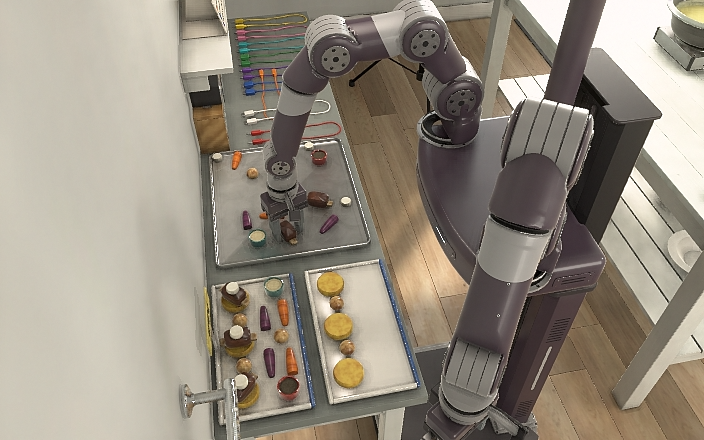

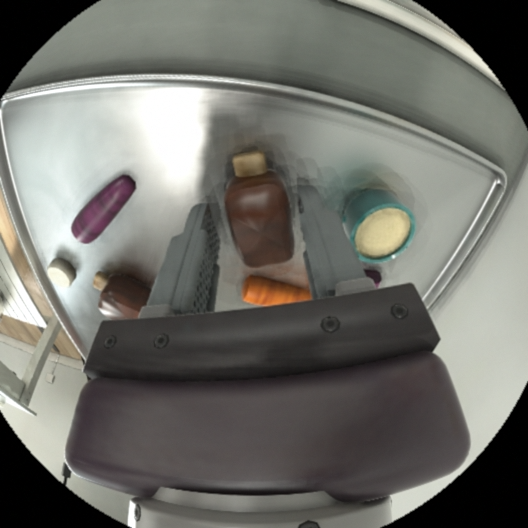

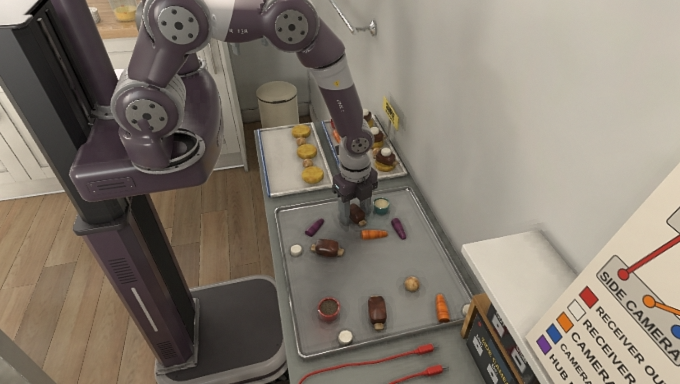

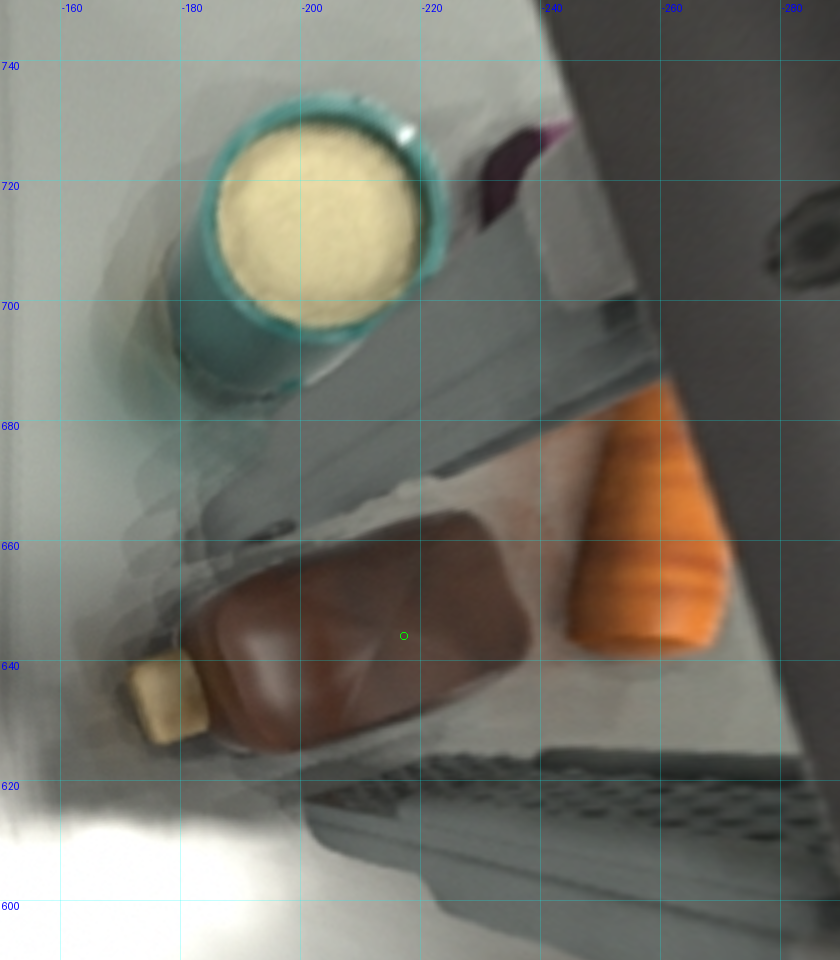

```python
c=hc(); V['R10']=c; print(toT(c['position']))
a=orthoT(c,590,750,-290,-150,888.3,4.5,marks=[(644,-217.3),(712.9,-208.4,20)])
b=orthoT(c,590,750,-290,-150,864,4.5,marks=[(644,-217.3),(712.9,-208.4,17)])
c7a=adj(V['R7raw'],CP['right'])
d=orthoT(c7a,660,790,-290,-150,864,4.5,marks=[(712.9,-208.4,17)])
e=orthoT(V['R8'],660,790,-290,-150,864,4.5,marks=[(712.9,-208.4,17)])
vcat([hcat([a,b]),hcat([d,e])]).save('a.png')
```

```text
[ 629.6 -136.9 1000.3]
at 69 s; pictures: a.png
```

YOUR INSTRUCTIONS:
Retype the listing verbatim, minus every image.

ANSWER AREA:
```python
c=hc(); V['R10']=c; print(toT(c['position']))
a=orthoT(c,590,750,-290,-150,888.3,4.5,marks=[(644,-217.3),(712.9,-208.4,20)])
b=orthoT(c,590,750,-290,-150,864,4.5,marks=[(644,-217.3),(712.9,-208.4,17)])
c7a=adj(V['R7raw'],CP['right'])
d=orthoT(c7a,660,790,-290,-150,864,4.5,marks=[(712.9,-208.4,17)])
e=orthoT(V['R8'],660,790,-290,-150,864,4.5,marks=[(712.9,-208.4,17)])
vcat([hcat([a,b]),hcat([d,e])]).save('a.png')
```

```text
[ 629.6 -136.9 1000.3]
at 69 s; pictures: a.png
```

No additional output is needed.